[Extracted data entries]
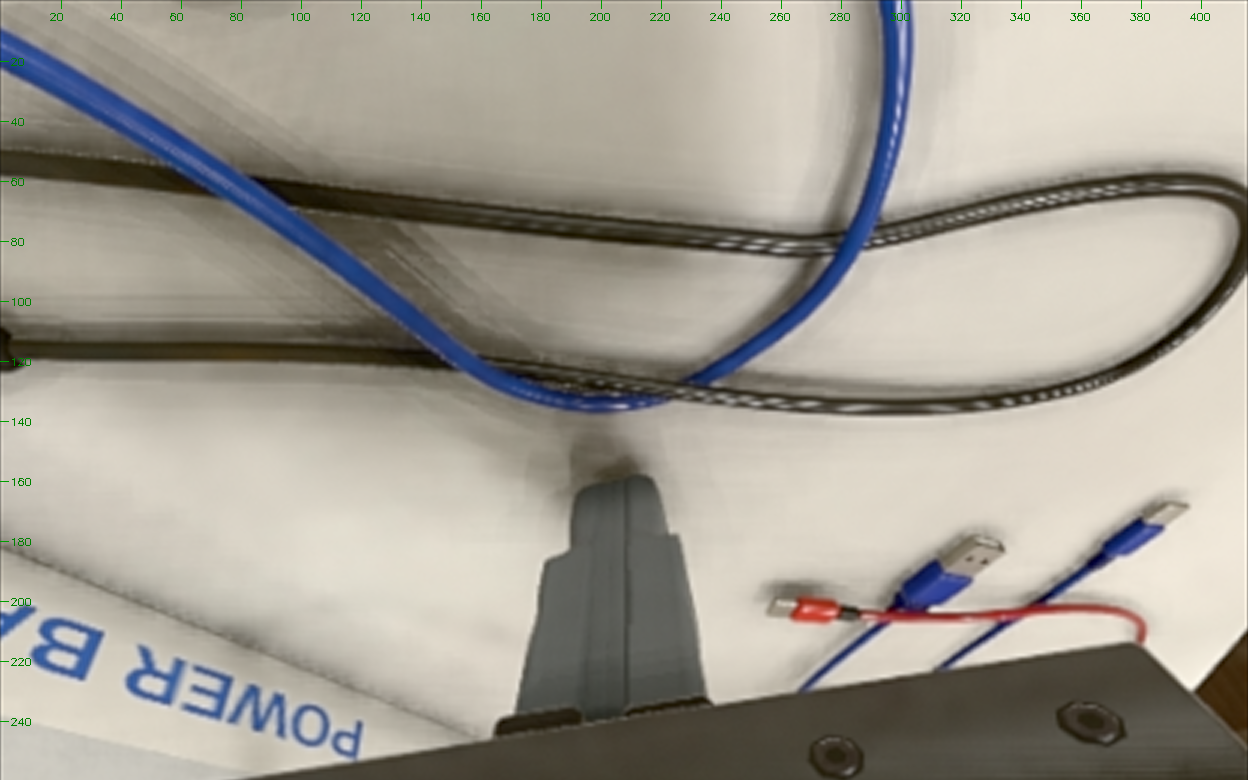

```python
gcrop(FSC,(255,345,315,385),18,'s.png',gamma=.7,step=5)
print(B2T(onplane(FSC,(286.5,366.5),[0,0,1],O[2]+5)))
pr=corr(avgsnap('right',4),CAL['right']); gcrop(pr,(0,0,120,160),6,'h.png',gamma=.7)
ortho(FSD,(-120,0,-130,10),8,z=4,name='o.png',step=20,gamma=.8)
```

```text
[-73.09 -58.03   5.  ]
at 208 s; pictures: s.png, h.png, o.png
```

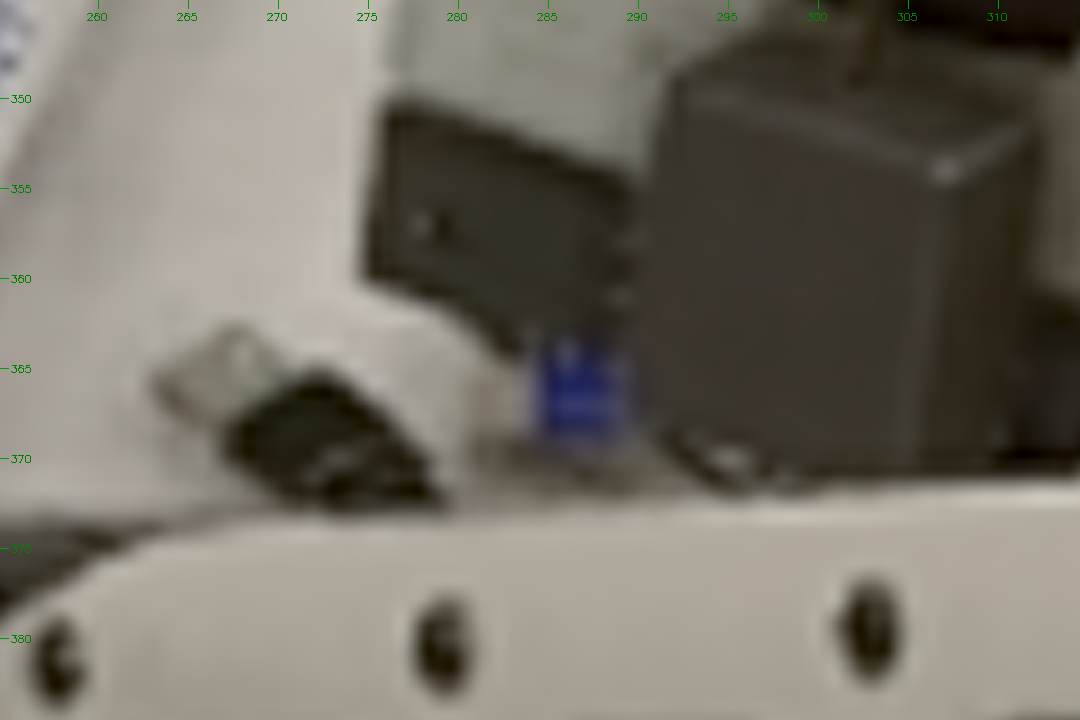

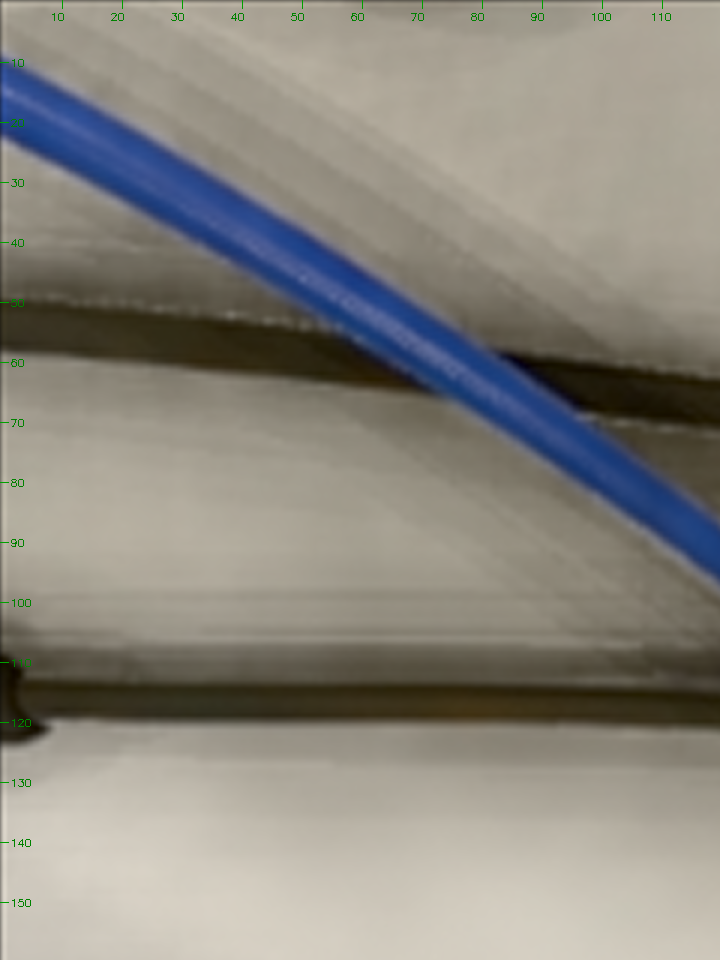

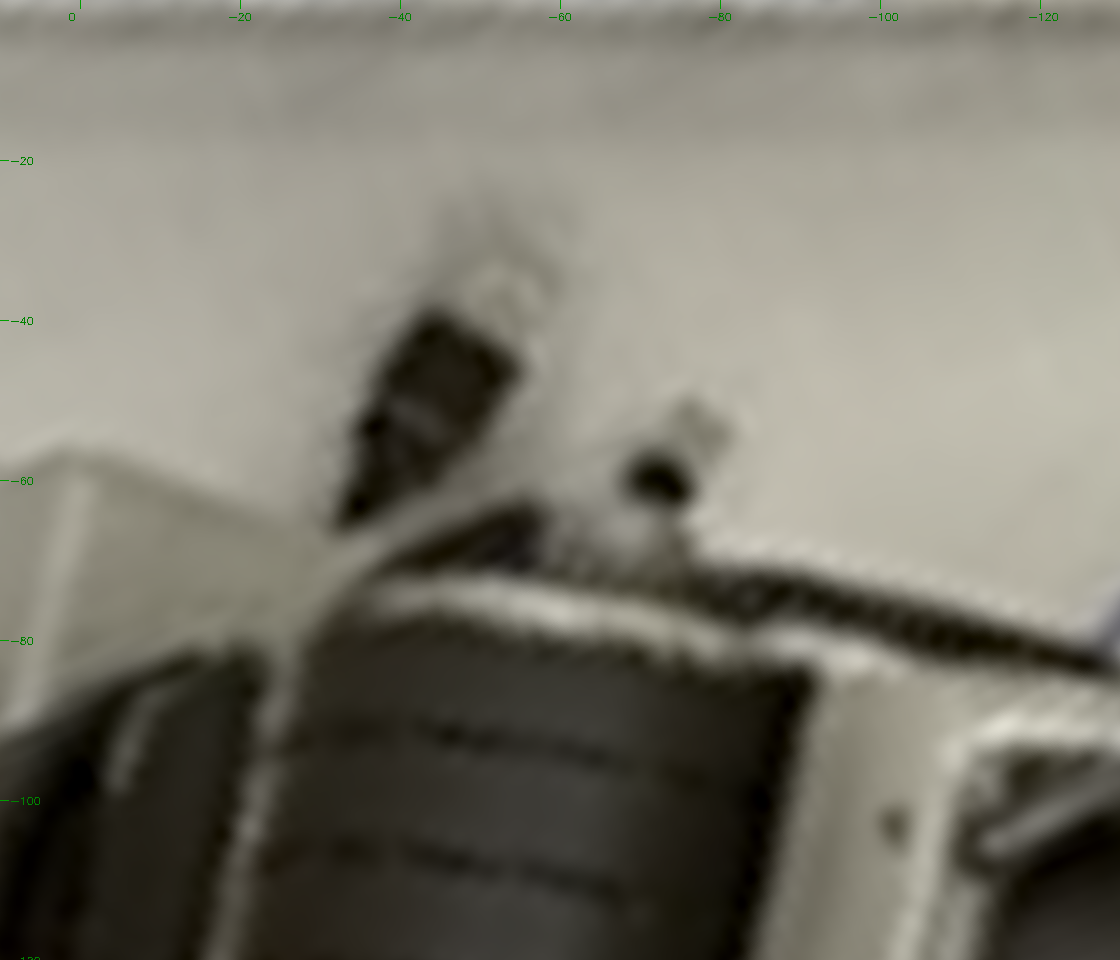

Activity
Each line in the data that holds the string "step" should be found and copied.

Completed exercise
gcrop(FSC,(255,345,315,385),18,'s.png',gamma=.7,step=5)
ortho(FSD,(-120,0,-130,10),8,z=4,name='o.png',step=20,gamma=.8)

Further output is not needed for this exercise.